In the 1990s, Vahlne's research extended to retroviruses, with a focus on human T-cell leukemia viruses (HTLV) and HIV-1. In a 1991 study published in Science, Vahlne and colleagues identified deleted HTLV-I provirus in blood and cutaneous lesions of patients with mycosis fungoides, offering insights into the viral mechanisms associated with this condition. During this period, Vahlne also worked on identifying continuous epitopes of the HIV-1 transmembrane glycoprotein. His research, published in the Journal of Virology
, contributed to the understanding of how human sera react to different HIV-1 isolates and supported the development of synthetic peptides for diagnostic purposes.

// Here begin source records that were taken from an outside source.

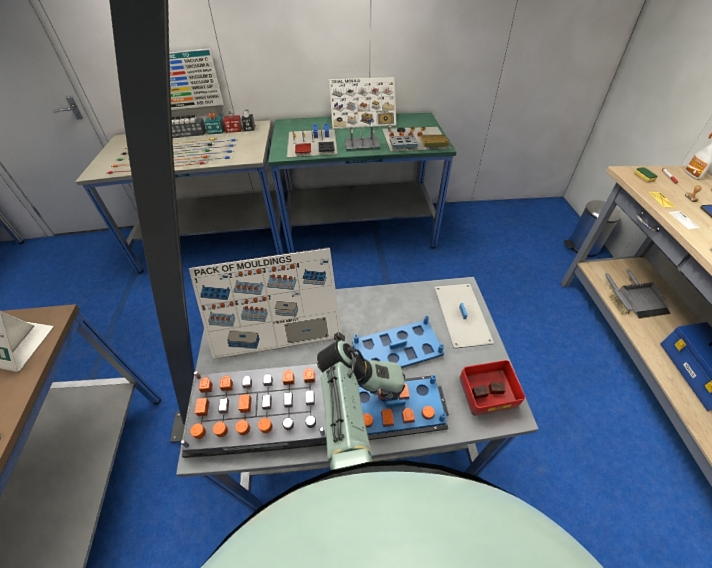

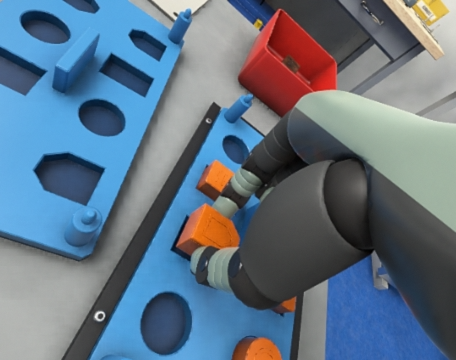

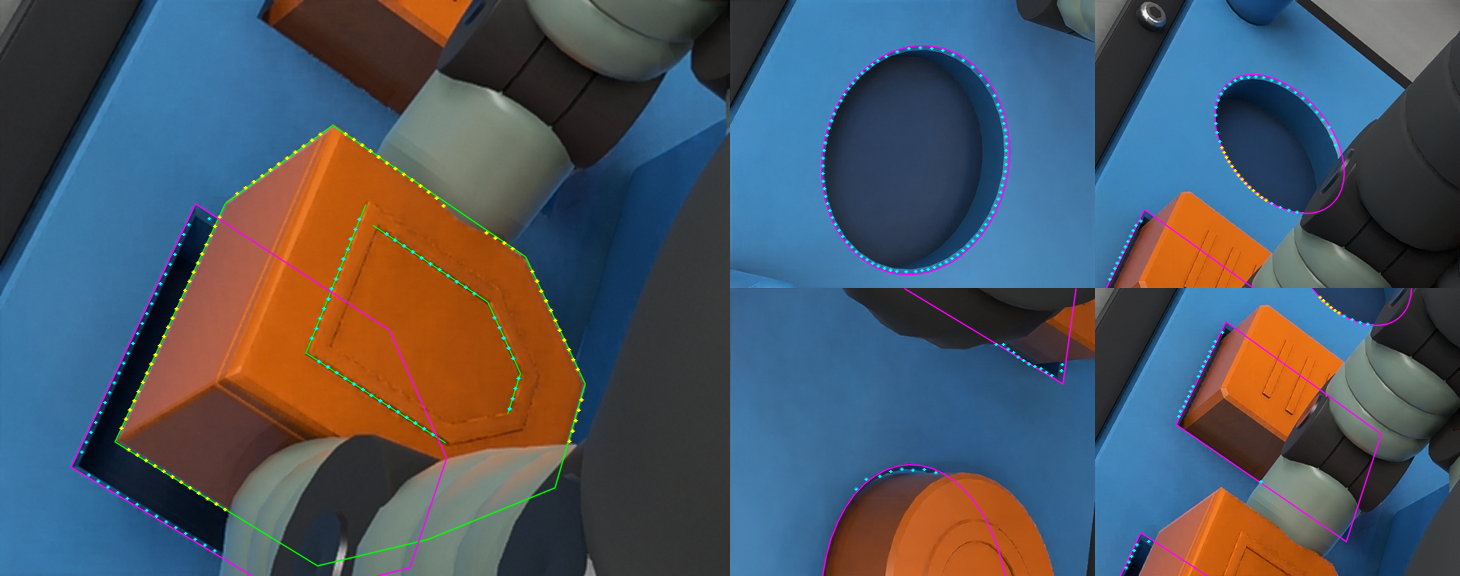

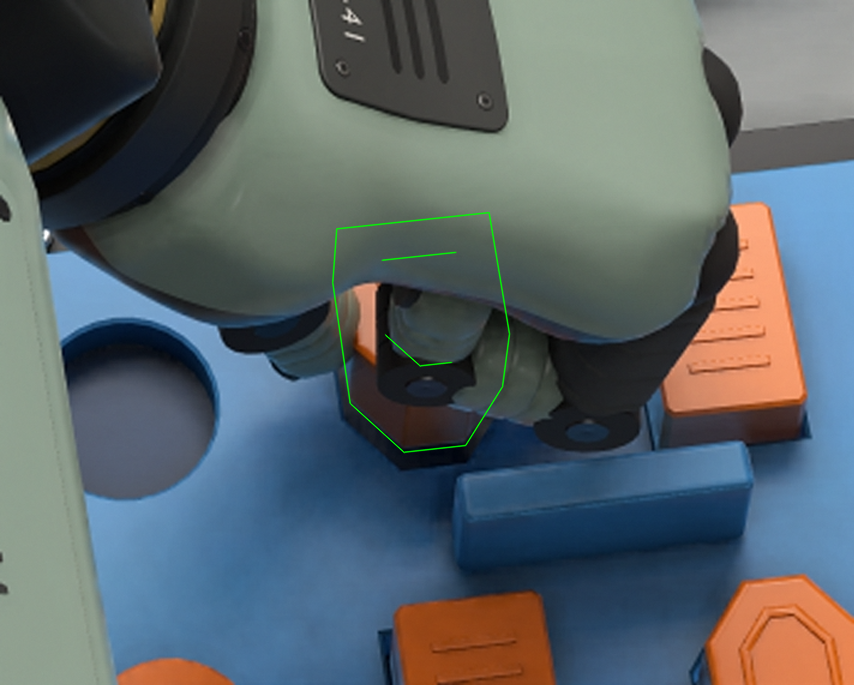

In addition, Vahlne was involved in a 1991 study on the identification of type-specific linear epitopes in the glycoproteins gp46 and gp21 of HTLV types I and II, published in the Proceedings of the National Academy of Sciences
. This work was relevant for advancing diagnostics and therapeutic strategies against HTLV.

In 1996, Vahlne co-authored a study published in the American Journal of Human Genetics that used mitochondrial DNA variation to suggest that Mongolia may have been the source of the founding population of the New World. This research intersected molecular biology with anthropological studies and provided insights into human population migration patterns.

== Selected Publications ==

- Merriwether DA, Hall WW, Vahlne A, Ferrell RE. "mtDNA variation indicates Mongolia may have been the source for the founding population for the New World." American Journal of Human Genetics. 1996 Jul;59(1):204-12.
- Horal P, Svennerholm B, Jeansson S, Rymo L, Hall WW, Vahlne A. "Continuous epitopes of the human immunodeficiency virus type 1 (HIV-1) transmembrane glycoprotein and reactivity of human sera to synthetic peptides representing various HIV-1 isolates." Journal of Virology. 1991 May;65(5):2718-23. doi:10.1128/JVI.65.5.2718-2723.1991.
- Hall WW, Liu CR, Schneewind O, Takahashi H, Kaplan MH, Röupe G, Vahlne A. "Deleted HTLV-I provirus in blood and cutaneous lesions of patients with mycosis fungoides." Science. 1991 Jul 19;253(5017):317-20. doi:10.1126/science.1857968.
- Horal P, Hall WW, Svennerholm B, Lycke J, Jeansson S, Rymo L, Kaplan MH, Vahlne A. "Identification of type-specific linear epitopes in the glycoproteins gp46 and gp21 of human T-cell leukemia viruses type I and type II using synthetic peptides." PNAS. 1991 Jul 1;88(13):5754-8. doi:10.1073/pnas.88.13.5754.
- Rosenhall U, Edström S, Hanner P, Badr G, Vahlne A. "Auditory brain stem response abnormalities in patients with Bell's palsy." Otolaryngology–Head and Neck Surgery. 1983 Aug;91(4):412-6. doi:10.1177/019459988309100413.
- Vahlne A, Svennerholm B, Sandberg M, Hamberger A, Lycke E. "Differences in attachment between herpes simplex type 1 and type 2 viruses to neurons and glial cells." Infection and Immunity. 1980 Jun;28(3):675-80. doi:10.1128/iai.28.3.675-680.1980.